The Wheatley Institution

A Report of "The U.S. and China: 1980, 2012, and 2030"

A Lecture by Harold Brown, former U.S. Secretary of Defense

Sponsored by the Wheatley Institution at Brigham Young University

January 19, 2012

“I was the first U.S. Secretary of Defense to visit the People’s Republic of China,” says Harold Brown. “That trip came almost exactly a year after normalization of relations with that country, which had taken place January 1, 1979.” Harold Brown discusses the historical and present relationship between the U.S. and China and then speculates about the future of that relationship.

In his first trip to China, Brown explains, he helped initiate military-to-military talks between the nations. When China then agreed to joint monitor Soviet missile tests, Brown took that as “additional evidence of their willingness to collaborate.” The Carter administration went to great lengths to normalize relations with China. This, says Brown, was crucial in containing the Soviet Union.

“At the time, the U.S. State Department objected to my going to China,” says Brown. They argued that the Secretary of State should go instead in order to avoid Soviet retaliation. Nevertheless, President Carter approved the trip. Regarding the discussions, Brown states, “We and the Chinese saw things the same way then. Things have changed.”

Both the Chinese civilian economy and military, as he saw on his visit, were retrograde, says Brown. “The P.R.C. had a long way to go to become a modern, prosperous, militarily up-to-date nation, but my meetings with Deng Xiaoping suggested that the P.R.C. leadership had sensible ideas for how to emerge from its backwards stance.”

“Thirty years later,” says Brown, “the success of those ideas and the amazing rise of China are not only evident but, in retrospect, have been the most important international development of those years.” The relationship between the U.S. and the P.R.C. will likely be the most important factor in future world affairs, even more so than developments in the Islamic world. Over those thirty years, China has experienced rapid economic growth, “an alternative model of economic performance and of governance that challenges the Western model.”

“We in the United States are used to preeminence after enjoying it for more than sixty years,” Brown notes. China does not overtly challenge that role, but it also does not passively accept our status.  “To maintain political control, the leadership relies on economic growth and nationalism,” explains Brown. However, “China’s increased influence has not been matched by an acceptance of responsibility for maintaining the international system.”

China also struggles with domestic issues. “The P.R.C. faces internal strains that make it more fragile than is generally understood,” says Brown, “and that will not be easy to resolve.” He expresses uncertainty as to whether the Chinese model of governance can be sustained or whether it will evolve over time.
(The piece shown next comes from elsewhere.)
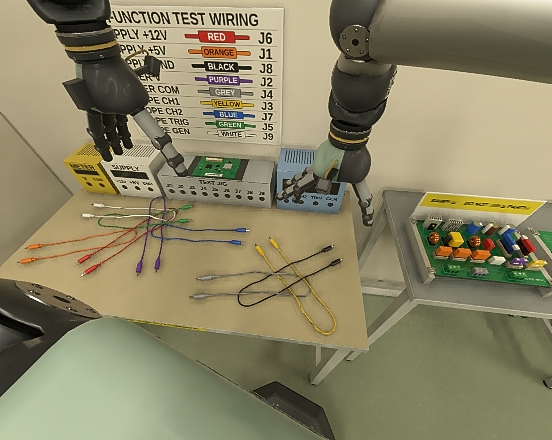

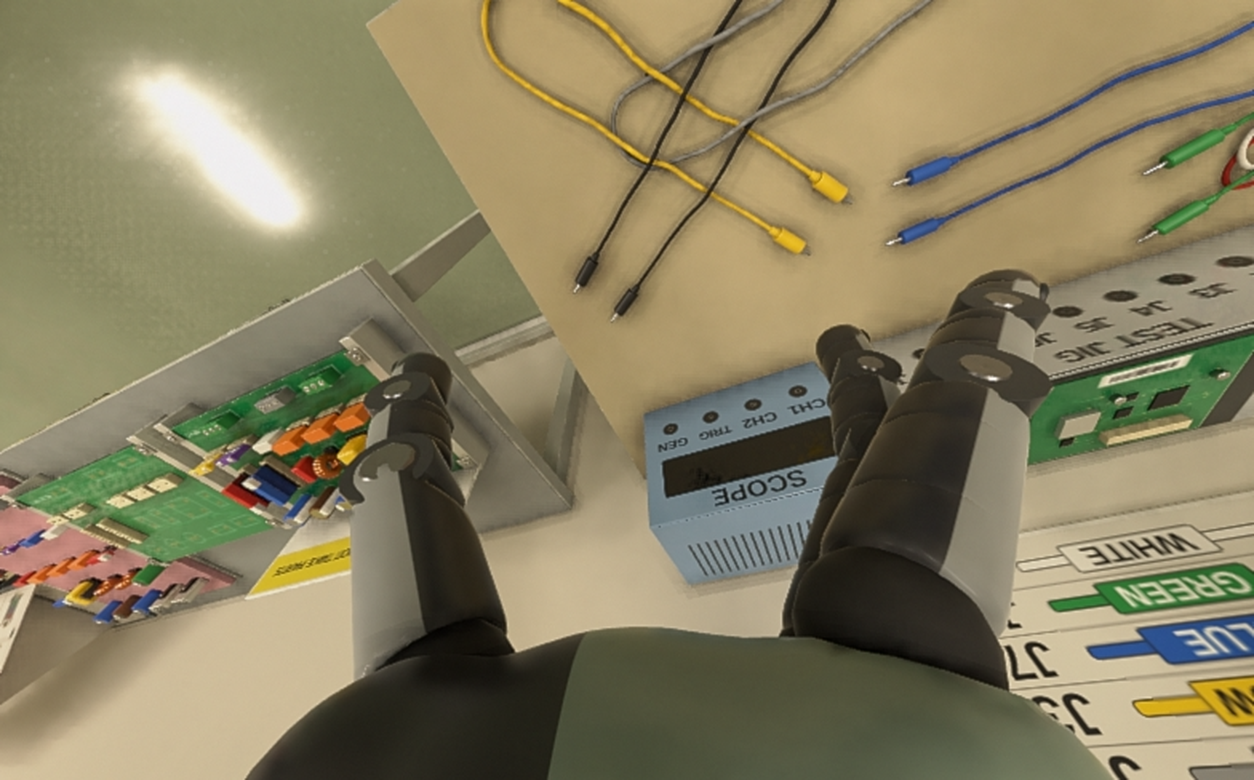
Regarding possibilities for the future of U.S.-China relations, Brown first notes that “the existence of nuclear weapons inhibits direct military conflict, as it did during the Cold War between the U.S. and Soviet Union.” Close economic relations also reduce the chances of military conflict. “But the imbalances in trade have exacerbated U.S.-China tensions,” says Brown, “and seem as likely to worsen as to ease them.”

“My own conclusion is that the P.R.C. as a rising power will inevitably expand its influence, but not only in East Asia and the Western Pacific,” Brown states. Most of those neighbors will look to U.S. capabilities to offset P.R.C. influence while also fearing a U.S.-P.R.C. military confrontation. Considering all these relations, Brown believes “there’s a real risk of a self-reinforcing, downwards cycle.” He is also certain that both countries will have continuing internal problems.

“The principal risk over this decade and the next is an economic and resource competition that would create political and strategic conflict between the two nations,” says Brown. Short of armed conflicts, there are other ways to inflict damage, like cyber and economic attacks. The close U.S.-P.R.C. economic entanglement is more likely to exacerbate than ameliorate geopolitical differences. “Getting to 2030 without a major confrontation will be an important achievement,” says Brown.

According to Brown, “U.S. policy should include preventing successive adversarial incidents and actions that could set relations on the wrong track.” Americans, he says, tend to want others to be like them, where the Chinese tend to expect deference. This can lead to a clash by exacerbating natural tension. However, Brown concludes, “A seriously adversarial relationship, risking conflict between the U.S. and China, is not inevitable. Avoiding requires skill on the part of both sides, perhaps more skill than has in recent years been shown by either side.”